Le lycée Pagnol, situé aux limites d’Athis Mons et de Juvisy, mais qui recrute aussi sur Viry, Draveil, Grigny… est en lutte depuis le jeudi 27 janvier pour récupérer des heures nécessaires à son bon fonctionnement; En effet, la DHG (Dotation horaire globale) qui vient de lui être attribuée par le rectorat est amputée de 28 heures par semaine à effectifs constants, ce qui signifie la fragilisation de ses sections européennes (15 heures de moins pour la rentrée 2014) et la réduction, et, à terme, la disparition des options qui assuraient une véritable mixité sociale : EPS et théâtre sans compter la disparition programmée de l’Italien. Précisons que le lycée Pagnol est un lycée déjà fragile puisque son public comprend 33% de CSP (catégories socio-professionnelles) défavorisées soit 2 fois plus que la moyenne départementale. Et c’est grâce aux options que le lycée maintient son attractivité auprès de tous les riverains. Les élus locaux (maires et élus de Juvisy et Athis Mons ont apporté leur soutien aux élèves, professeurs et parents réunis vendredi 31 janvier dans un même souci de protestation légitime, ce dont nous nous félicitons. _ Mais ce qui se passe à Pagnol et dans de nombreux autres établissements du territoire n’est que l’expression d’un choix politique fait au plus haut niveau de l’Etat : il s’agit de rogner, en invoquant le dogme d’une austérité aujourd’hui contestée par de nombreux économistes, sur des services publics qui sont présentés comme une charge pour la collectivité, alors que la formation des futurs citoyens d’un pays développé comme la France devrait être considérée comme un « investissement » dans l’avenir.
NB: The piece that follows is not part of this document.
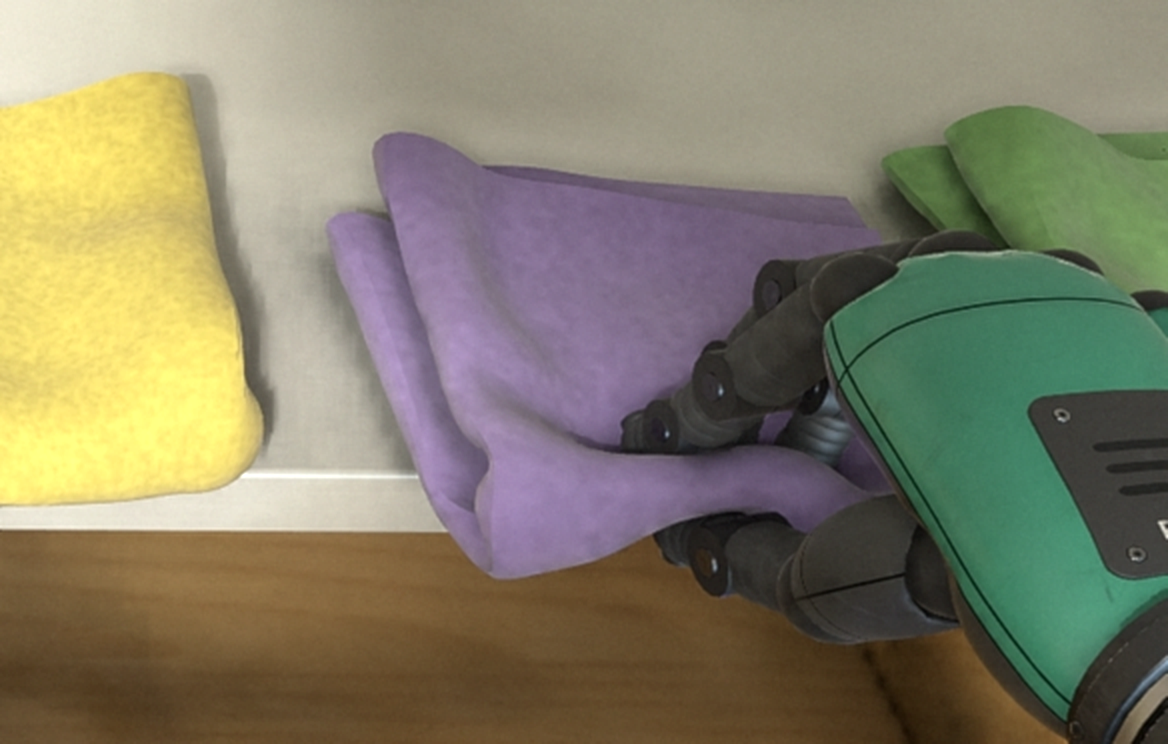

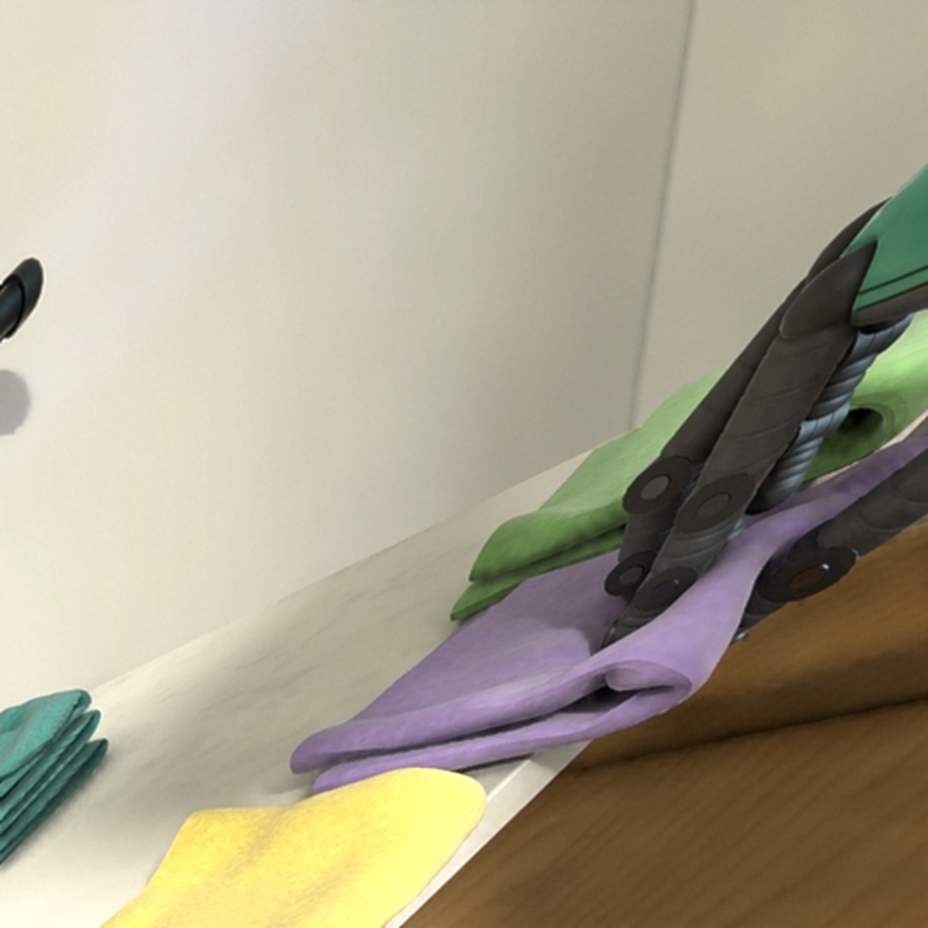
Comment, en tant qu’élu local , peut- on soutenir une politique nationale qui consiste à redéployer des moyens à enveloppe budgétaire constante lorsque simultanément, l’on constate les ravages d’une telle politique sur son territoire ? Il y a là une contradiction qui nous échappe… HIER L’HÔPITAL, LA POSTE, AUJOURD’HUI, L’ÉCOLE! LA CASSE DES SERVICES PUBLICS, ÇA SUFFIT!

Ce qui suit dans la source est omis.